第95回は、ロバートのみなさんがホストを務める「聴くコント」番組について。新しい試みにはどんな狙いが?
■聴くコント番組、はじめました。
10月から、音楽ストリーミングサービスのSpotifyで、僕らロバートがホストを務めるオリジナルポッドキャスト番組『ロバート presents 聴くコント番組~秋山第一ビルヂング~』がスタートしました。
架空の雑居ビル「秋山第一ビルヂング」のオーナーを秋山が務め、僕はテナントのカフェ経営者。馬場は隣のビルのオーナー役で、毎回ゲストとして登場する芸人たちのいざこざ……たとえば、ジャルジャル出演回では「ジャルジャル商事」という設定で、仕事終わりのコントをする様子を、僕ら3人が盗聴している、という形式で進行する「聴くコント番組」です。

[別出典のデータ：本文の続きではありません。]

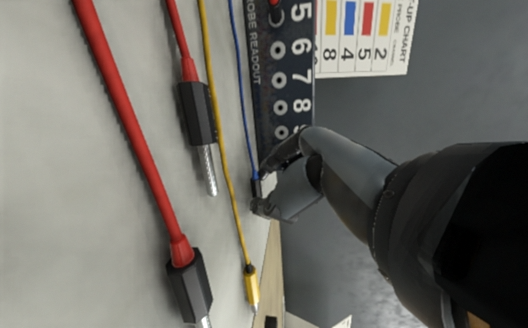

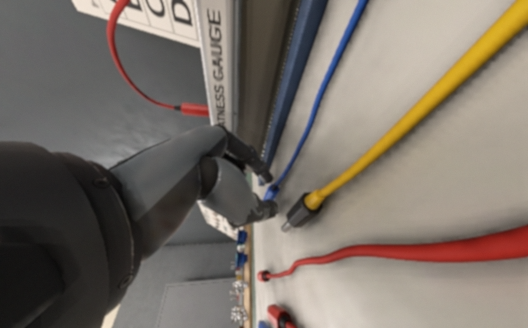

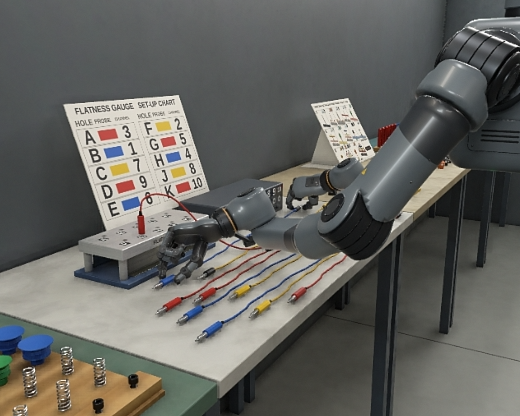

Spotifyにとってコント番組としてはもちろん、コメディ分野としても日本初の試みなんだそうです。何事も「史上初」は嬉しいものですね。
この「聴くコント」というコンセプトが新鮮で面白いんです。よく、落語をCDなどの音だけで楽しむ方っていますけど、音だけの方がいろんな想像を膨らませることができて、一人一人のキャラクターの表情も浮かんでくるんです。

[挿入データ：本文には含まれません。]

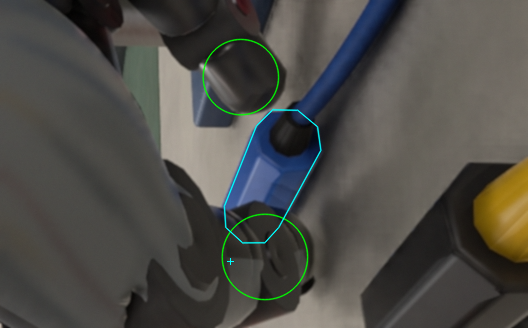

よく、「ラジオは無音が怖い、間が空きすぎると不安になる」と言われるんですが、むしろその間によって、「今、すごい困った顔してるんだろうな」と頭に浮かんでくる。だから、まったく間が怖くないんです。
■「聴くコント」なら、お金をかけずに化け物にも巨人にもなれる
僕らのこれまでのネタのなかには、「舞台でやってみたものの、あんまりかな」というのもありました。ただ、舞台ではあんまりだったけど、しっかりと聴いてみたら面白いネタ、というのはあるんです。
たとえば、舞台ではどうしてもド派手な衣装や顔が変なキャラクターをメインにしがち。でも、ネタによって本質は見た目じゃなくて会話劇というものもある。会話をしっかり聴いてみたら面白い、といったネタもたくさんあるはず。
これまでは埋もれるだけだったそういったネタにも、「聴くコント」なら光を当てられるかもしれない。コントの新しい魅力を感じています。
それに、コントというのは、やれ舞台背景だ、衣装だ、カツラだ……とお金が結構かかるもの。テレビでコント番組が減ってしまった要因のひとつ、ともいえます。
でも、「聴くコント」なら、お金をかけずに化け物にもなれるし巨人にもなれる。秋山にしても想像力・イメージがますます生きてくるんじゃないかなと思います。
僕らロバートのネタのほとんどがそうですが、秋山が思いついてまずはやってみる、というところから全てはスタートします。秋山から説明を受けて「それどうやってネタにするんだ?」と思うこともあります。
でも、思いついたことはひとまずやってみる。舞台にかけてみて、「こりゃダメだ」となることだってある。でも、やってみてダメなら次をやる、その中で盛り上がったものが出たら残せばいい、というのがロバートのスタンスなんです。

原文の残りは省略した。